Open arizzuto opened this issue 1 year ago • 17 comments

Describe the bug I have trained a TFT on a machine with several GPU's. When loading the model on a smaller CPU-only machine as with:

model = TemporalFusionTransformer.load_from_checkpoint(model_file, map_location=torch.device('cpu'))

I get an error thrown:

AssertionError: Torch not compiled with CUDA enabled

I have tracked the problem to the loss metric for the model (QuantileLoss in my case) being initialised with a cuda device rather than the cpu device implied from the map_locations keyword arg above.

Here the full trace:

Traceback (most recent call last):
  File "/Users/aaronrizzuto/code/spot_price_forecast/forecast_reals_model/model_evaluation.py", line 45, in <module>
    main(model_path)
  File "/Users/aaronrizzuto/code/spot_price_forecast/forecast_reals_model/model_evaluation.py", line 22, in main
    model = TemporalFusionTransformer.load_from_checkpoint(model_file, map_location='cpu')
            ^^^^^^^^^^^^^^^^^^^^^^^^^^^^^^^^^^^^^^^^^^^^^^^^^^^^^^^^^^^^^^^^^^^^^^^^^^^^^^
  File "/Users/aaronrizzuto/code/spot_price_forecast/forecast_reals_model/venv/lib/python3.12/site-packages/lightning/pytorch/utilities/model_helpers.py", line 125, in wrapper
    return self.method(cls, *args, **kwargs)
           ^^^^^^^^^^^^^^^^^^^^^^^^^^^^^^^^^
  File "/Users/aaronrizzuto/code/spot_price_forecast/forecast_reals_model/venv/lib/python3.12/site-packages/lightning/pytorch/core/module.py", line 1581, in load_from_checkpoint
    loaded = _load_from_checkpoint(
             ^^^^^^^^^^^^^^^^^^^^^^
  File "/Users/aaronrizzuto/code/spot_price_forecast/forecast_reals_model/venv/lib/python3.12/site-packages/lightning/pytorch/core/saving.py", line 100, in _load_from_checkpoint
    return model.to(device)
           ^^^^^^^^^^^^^^^^
  File "/Users/aaronrizzuto/code/spot_price_forecast/forecast_reals_model/venv/lib/python3.12/site-packages/lightning/fabric/utilities/device_dtype_mixin.py", line 55, in to
    return super().to(*args, **kwargs)
           ^^^^^^^^^^^^^^^^^^^^^^^^^^^
  File "/Users/aaronrizzuto/code/spot_price_forecast/forecast_reals_model/venv/lib/python3.12/site-packages/torch/nn/modules/module.py", line 1340, in to
    return self._apply(convert)
           ^^^^^^^^^^^^^^^^^^^^
  File "/Users/aaronrizzuto/code/spot_price_forecast/forecast_reals_model/venv/lib/python3.12/site-packages/torch/nn/modules/module.py", line 900, in _apply
    module._apply(fn)
  File "/Users/aaronrizzuto/code/spot_price_forecast/forecast_reals_model/venv/lib/python3.12/site-packages/torch/nn/modules/module.py", line 900, in _apply
    module._apply(fn)
  File "/Users/aaronrizzuto/code/spot_price_forecast/forecast_reals_model/venv/lib/python3.12/site-packages/torchmetrics/metric.py", line 908, in _apply
    _dummy_tensor = fn(torch.zeros(1, device=self.device))
                       ^^^^^^^^^^^^^^^^^^^^^^^^^^^^^^^^^^
  File "/Users/aaronrizzuto/code/spot_price_forecast/forecast_reals_model/venv/lib/python3.12/site-packages/torch/cuda/__init__.py", line 310, in _lazy_init
    raise AssertionError("Torch not compiled with CUDA enabled")
AssertionError: Torch not compiled with CUDA enabled

is there a way to propagate the location_mapping into the loss metrics for the model?

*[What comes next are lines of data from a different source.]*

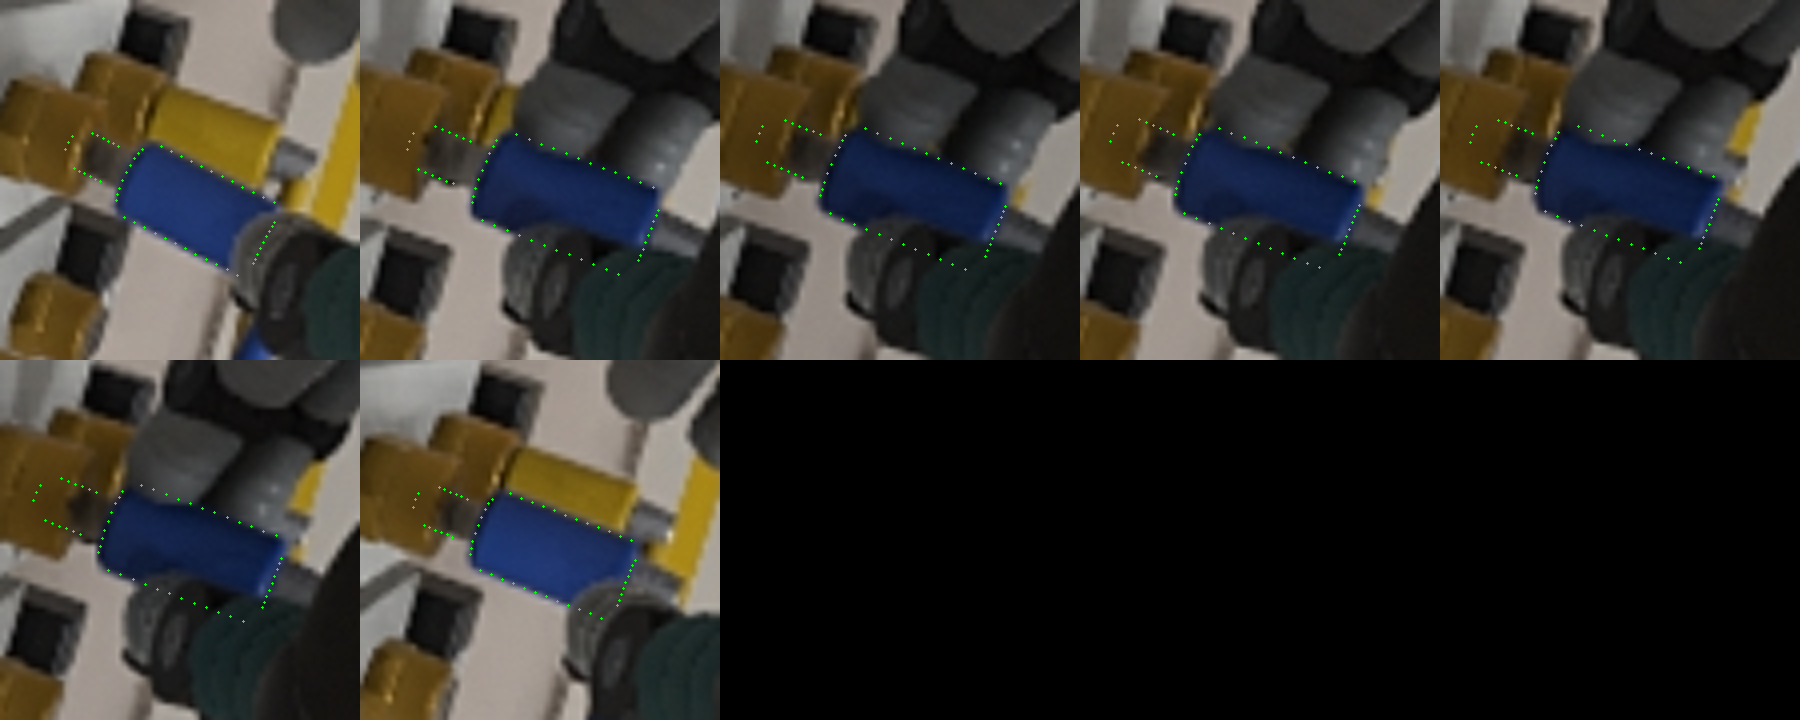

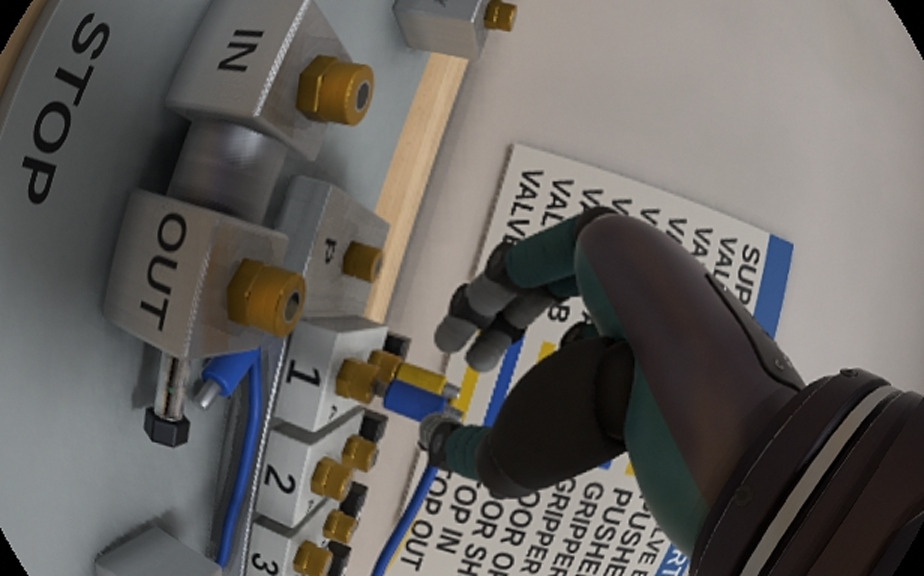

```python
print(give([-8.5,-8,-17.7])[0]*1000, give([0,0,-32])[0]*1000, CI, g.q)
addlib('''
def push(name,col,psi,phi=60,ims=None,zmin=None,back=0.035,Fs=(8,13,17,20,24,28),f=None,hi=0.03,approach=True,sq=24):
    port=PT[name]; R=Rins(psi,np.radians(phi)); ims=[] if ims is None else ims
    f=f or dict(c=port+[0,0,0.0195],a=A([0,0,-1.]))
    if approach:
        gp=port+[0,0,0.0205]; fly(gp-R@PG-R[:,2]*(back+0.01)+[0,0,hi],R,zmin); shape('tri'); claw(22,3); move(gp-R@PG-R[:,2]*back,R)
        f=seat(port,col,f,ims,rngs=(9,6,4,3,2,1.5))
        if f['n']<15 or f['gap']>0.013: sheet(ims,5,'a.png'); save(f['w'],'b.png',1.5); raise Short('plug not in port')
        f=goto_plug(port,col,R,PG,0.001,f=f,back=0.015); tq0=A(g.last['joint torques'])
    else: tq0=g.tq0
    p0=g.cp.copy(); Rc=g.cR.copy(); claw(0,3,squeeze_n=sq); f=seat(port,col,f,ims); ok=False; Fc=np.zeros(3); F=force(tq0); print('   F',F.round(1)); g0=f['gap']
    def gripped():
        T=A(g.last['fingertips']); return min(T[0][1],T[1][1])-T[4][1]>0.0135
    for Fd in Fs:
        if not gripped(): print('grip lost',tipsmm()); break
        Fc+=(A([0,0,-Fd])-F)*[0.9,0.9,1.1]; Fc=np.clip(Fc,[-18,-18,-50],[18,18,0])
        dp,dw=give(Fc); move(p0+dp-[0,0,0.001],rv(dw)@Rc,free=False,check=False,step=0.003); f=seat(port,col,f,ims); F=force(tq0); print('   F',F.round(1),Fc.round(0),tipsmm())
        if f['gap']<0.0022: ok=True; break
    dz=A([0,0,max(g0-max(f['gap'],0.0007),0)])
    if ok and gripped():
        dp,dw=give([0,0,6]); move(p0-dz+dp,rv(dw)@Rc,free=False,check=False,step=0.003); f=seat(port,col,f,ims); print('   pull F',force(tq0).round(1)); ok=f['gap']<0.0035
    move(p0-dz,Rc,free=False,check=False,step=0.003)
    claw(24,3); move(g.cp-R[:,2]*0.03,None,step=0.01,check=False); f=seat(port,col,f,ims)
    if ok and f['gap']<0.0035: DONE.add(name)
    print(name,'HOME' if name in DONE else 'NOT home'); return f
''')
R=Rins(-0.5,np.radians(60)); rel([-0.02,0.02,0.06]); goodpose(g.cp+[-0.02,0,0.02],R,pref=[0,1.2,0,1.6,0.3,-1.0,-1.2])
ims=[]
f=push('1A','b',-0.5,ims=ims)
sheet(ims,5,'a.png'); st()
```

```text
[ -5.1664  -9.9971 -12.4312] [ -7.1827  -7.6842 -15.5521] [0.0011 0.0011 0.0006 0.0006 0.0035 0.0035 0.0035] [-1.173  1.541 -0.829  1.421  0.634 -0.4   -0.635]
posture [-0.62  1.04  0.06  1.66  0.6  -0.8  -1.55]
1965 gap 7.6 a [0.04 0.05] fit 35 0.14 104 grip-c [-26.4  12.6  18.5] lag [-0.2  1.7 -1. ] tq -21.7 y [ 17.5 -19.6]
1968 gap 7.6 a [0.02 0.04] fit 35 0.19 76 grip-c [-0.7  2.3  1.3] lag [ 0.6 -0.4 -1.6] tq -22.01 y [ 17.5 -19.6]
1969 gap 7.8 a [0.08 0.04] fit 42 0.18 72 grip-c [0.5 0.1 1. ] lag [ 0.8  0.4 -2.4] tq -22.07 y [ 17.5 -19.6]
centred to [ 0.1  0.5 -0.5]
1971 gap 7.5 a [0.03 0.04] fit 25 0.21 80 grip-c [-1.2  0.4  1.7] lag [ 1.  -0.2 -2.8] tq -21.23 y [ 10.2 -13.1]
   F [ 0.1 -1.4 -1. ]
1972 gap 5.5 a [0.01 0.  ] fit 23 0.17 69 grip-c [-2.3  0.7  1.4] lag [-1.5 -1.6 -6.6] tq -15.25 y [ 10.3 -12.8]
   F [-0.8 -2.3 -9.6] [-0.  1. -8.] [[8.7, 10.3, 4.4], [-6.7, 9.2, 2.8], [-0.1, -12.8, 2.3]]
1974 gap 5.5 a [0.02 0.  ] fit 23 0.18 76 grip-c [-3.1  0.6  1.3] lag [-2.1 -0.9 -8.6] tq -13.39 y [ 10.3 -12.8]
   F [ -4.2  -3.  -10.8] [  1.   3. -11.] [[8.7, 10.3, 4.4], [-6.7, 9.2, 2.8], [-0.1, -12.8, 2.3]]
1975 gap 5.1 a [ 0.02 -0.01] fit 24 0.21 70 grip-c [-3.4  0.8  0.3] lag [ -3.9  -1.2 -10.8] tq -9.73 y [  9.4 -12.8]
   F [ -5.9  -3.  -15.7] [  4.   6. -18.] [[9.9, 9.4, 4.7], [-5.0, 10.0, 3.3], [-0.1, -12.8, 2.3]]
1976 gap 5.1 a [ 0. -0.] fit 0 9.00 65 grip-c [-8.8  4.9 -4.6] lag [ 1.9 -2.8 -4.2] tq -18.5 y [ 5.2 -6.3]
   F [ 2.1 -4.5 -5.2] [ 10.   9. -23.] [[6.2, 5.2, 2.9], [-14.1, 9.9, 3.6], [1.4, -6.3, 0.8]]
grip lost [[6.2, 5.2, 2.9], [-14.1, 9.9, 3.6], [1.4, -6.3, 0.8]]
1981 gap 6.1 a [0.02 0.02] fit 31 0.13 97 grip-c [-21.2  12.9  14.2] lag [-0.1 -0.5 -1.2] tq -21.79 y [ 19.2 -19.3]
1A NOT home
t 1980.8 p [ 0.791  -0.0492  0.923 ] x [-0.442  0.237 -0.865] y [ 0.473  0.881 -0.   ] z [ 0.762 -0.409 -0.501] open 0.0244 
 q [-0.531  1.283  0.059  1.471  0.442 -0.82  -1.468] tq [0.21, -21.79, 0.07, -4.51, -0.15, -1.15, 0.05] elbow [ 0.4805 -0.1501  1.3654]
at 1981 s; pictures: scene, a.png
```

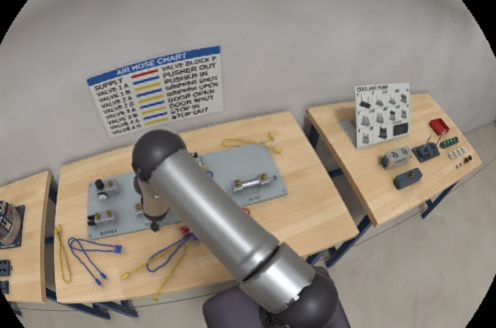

arizzuto avatar Jan 15 '25 04:01 arizzuto

After some more digging, on line 62-63 of lightning/pytorch/core/saving.py

with pl_legacy_patch():
        checkpoint = pl_load(checkpoint_path, map_location=map_location)

with map_location = torch.device('cpu'), the returned checkpoint has:

>>> checkpoint['hyper_parameters']['loss'].device
device(type='cuda', index=0)

which is not the expected device(type='cpu')

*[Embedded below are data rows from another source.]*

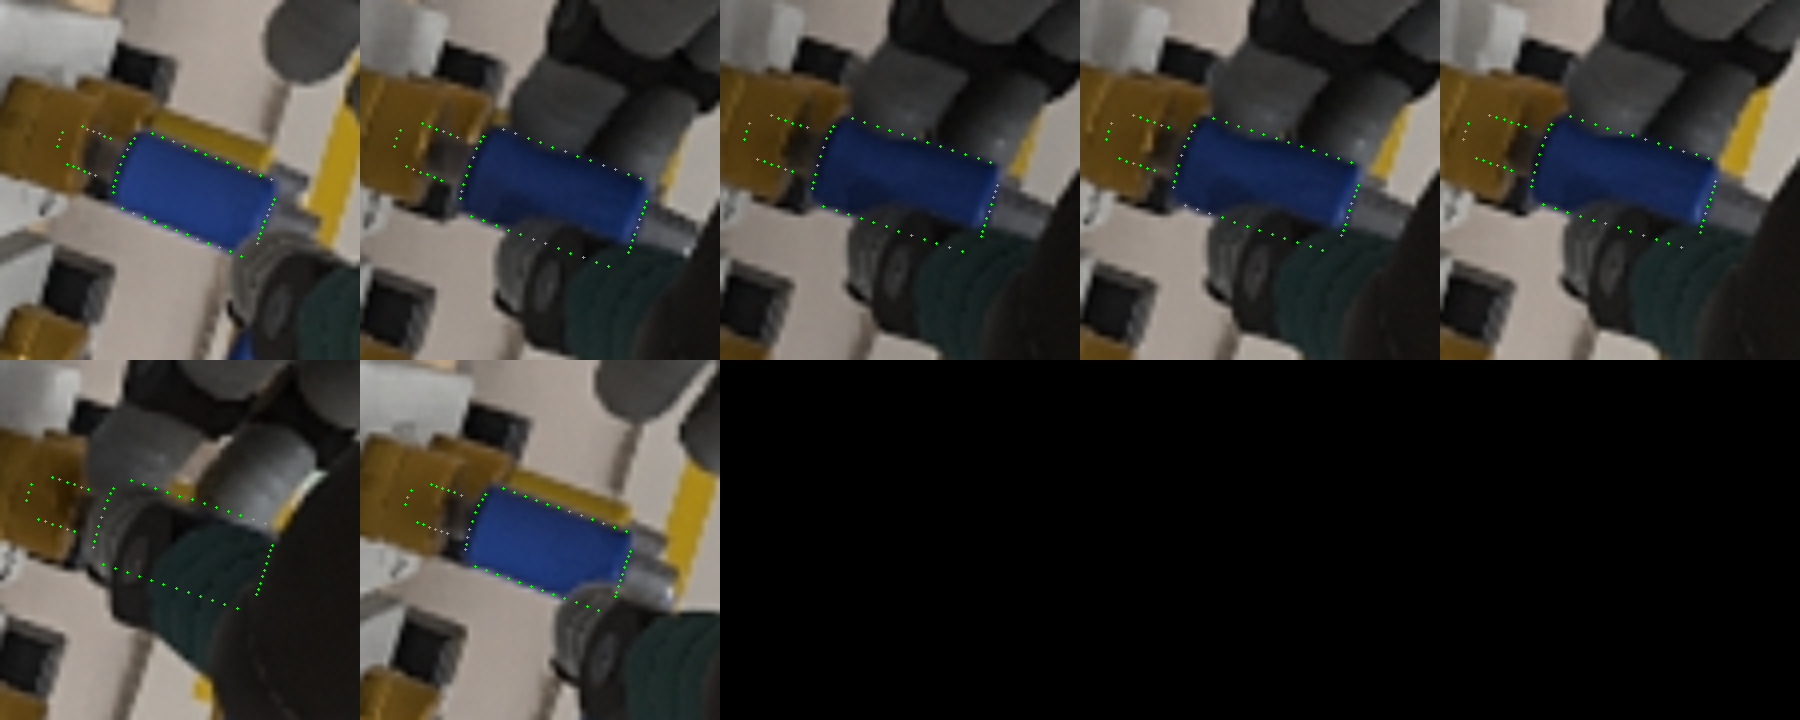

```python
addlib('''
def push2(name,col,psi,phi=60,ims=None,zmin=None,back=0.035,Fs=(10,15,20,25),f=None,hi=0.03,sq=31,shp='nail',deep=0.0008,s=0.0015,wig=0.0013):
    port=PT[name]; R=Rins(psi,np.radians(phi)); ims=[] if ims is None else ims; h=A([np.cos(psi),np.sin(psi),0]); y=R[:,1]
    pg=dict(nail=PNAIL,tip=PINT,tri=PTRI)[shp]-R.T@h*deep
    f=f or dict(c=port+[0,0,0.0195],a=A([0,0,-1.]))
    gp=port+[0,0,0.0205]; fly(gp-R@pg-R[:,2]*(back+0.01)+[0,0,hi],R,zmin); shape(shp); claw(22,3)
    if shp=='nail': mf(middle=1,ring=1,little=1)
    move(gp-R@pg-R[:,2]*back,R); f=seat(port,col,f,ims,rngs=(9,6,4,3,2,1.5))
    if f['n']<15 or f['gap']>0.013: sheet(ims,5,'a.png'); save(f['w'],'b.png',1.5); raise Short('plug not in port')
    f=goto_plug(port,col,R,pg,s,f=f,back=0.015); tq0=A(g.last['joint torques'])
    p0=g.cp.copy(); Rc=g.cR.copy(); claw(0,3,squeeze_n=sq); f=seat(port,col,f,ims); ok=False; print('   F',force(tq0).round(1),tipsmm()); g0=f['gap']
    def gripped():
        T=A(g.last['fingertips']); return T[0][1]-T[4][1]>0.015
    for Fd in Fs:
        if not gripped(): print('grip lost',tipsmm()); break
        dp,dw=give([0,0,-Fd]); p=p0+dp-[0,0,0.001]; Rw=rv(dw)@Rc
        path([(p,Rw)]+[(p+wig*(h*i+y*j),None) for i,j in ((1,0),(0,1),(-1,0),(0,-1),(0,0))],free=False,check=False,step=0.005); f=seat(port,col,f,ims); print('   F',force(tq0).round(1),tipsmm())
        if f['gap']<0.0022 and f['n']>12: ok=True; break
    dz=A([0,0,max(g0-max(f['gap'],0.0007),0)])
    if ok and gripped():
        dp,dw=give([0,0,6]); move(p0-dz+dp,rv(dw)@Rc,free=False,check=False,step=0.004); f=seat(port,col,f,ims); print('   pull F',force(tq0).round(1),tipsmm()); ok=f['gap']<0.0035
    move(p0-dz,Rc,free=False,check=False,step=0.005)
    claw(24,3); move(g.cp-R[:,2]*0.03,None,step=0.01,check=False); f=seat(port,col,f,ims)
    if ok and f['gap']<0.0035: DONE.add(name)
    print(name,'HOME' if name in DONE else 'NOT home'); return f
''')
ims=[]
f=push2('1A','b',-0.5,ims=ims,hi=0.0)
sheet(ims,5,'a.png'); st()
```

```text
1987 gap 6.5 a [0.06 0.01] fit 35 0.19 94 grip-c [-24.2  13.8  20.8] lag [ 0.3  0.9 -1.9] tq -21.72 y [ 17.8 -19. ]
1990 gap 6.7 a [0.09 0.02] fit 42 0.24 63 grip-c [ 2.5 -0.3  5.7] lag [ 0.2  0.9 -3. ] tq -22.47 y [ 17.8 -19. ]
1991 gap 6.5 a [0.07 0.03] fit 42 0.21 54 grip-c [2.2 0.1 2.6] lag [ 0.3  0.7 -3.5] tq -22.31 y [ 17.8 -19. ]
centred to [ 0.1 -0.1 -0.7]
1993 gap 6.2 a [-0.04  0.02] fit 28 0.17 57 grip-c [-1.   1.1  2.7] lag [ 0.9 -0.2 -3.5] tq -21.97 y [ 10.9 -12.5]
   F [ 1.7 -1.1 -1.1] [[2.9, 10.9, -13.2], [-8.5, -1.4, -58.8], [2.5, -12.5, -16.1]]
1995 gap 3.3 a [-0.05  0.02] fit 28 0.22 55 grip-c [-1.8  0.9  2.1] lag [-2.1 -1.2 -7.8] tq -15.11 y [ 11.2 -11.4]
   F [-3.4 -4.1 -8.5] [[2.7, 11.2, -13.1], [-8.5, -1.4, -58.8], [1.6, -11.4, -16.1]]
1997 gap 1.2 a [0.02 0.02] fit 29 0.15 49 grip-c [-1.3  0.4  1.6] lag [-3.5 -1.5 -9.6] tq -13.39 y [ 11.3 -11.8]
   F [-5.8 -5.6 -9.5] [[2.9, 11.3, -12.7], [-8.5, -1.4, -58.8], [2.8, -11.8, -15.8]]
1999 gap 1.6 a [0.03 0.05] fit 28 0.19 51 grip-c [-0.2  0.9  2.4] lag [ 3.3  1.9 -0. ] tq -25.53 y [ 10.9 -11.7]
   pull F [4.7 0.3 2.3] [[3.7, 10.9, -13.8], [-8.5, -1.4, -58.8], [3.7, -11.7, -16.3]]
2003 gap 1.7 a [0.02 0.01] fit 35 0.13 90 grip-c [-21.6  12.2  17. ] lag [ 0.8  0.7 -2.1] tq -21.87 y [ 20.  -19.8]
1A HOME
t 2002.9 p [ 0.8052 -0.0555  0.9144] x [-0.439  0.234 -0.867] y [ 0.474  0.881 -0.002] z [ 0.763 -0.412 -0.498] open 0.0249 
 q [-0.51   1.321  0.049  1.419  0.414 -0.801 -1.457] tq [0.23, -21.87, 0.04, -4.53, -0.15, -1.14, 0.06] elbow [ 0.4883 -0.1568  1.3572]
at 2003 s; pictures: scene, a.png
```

arizzuto avatar Jan 15 '25 05:01 arizzuto

Has any workaround been found for this?

stefangordon avatar Mar 16 '25 14:03 stefangordon

My current workaround is after training on the gpus, I load the trained model on rank 0, forcing everything to CPU, then pickle the model. Loading the pickled model on on a machine with cpu only pytorch seems to then work fine.

arizzuto avatar Mar 16 '25 22:03 arizzuto

@arizzuto can you share the code piece for loading on rank 0 and forcing it to CPU? Would be helpful if you could show if you are dumping the model object resulted from best_tft itself or if you are dumping state_dict and using that to load the model on CPU

saurabh-sh704 avatar Mar 18 '25 14:03 saurabh-sh704

I've just encountered this issue after trying to update python, torch, pytorch-forecasting, and pytorch-lightning. It was previously working fine to train on GPU (EC2) and then load the model and predict with CPU (macbook)

@saurabh-sh704, @stefangordon, or @arizzuto would you like to try these older versions to test whether this bug is related to some subsequent update?

The configuration for which this works:

python = "~=3.10.0"
numpy = "==1.23.5"
pytorch-forecasting = "~=0.10.2"
pytorch-lightning = "~=1.8.0"
torch = "==1.13.1"

The versions which cause the issue:

python = "~=3.11.7"
numpy = "~=1.26.1"
pytorch-forecasting = "^1.0.0"
pytorch-lightning = "^2.0.0"
torch = "~=2.6.0"

mkuiack avatar Apr 17 '25 21:04 mkuiack

Hi @saurabh-sh704 , here's the block that does everything, creation of model and trainer are abstracted away here. Also, I'm not using bestTFT, I have a fixed process for training with parameters tuned with early stopping set up appropriately for my use case. The idea here is to load the model on a machine with gpu cuda, put it all onto the cpu, then save it.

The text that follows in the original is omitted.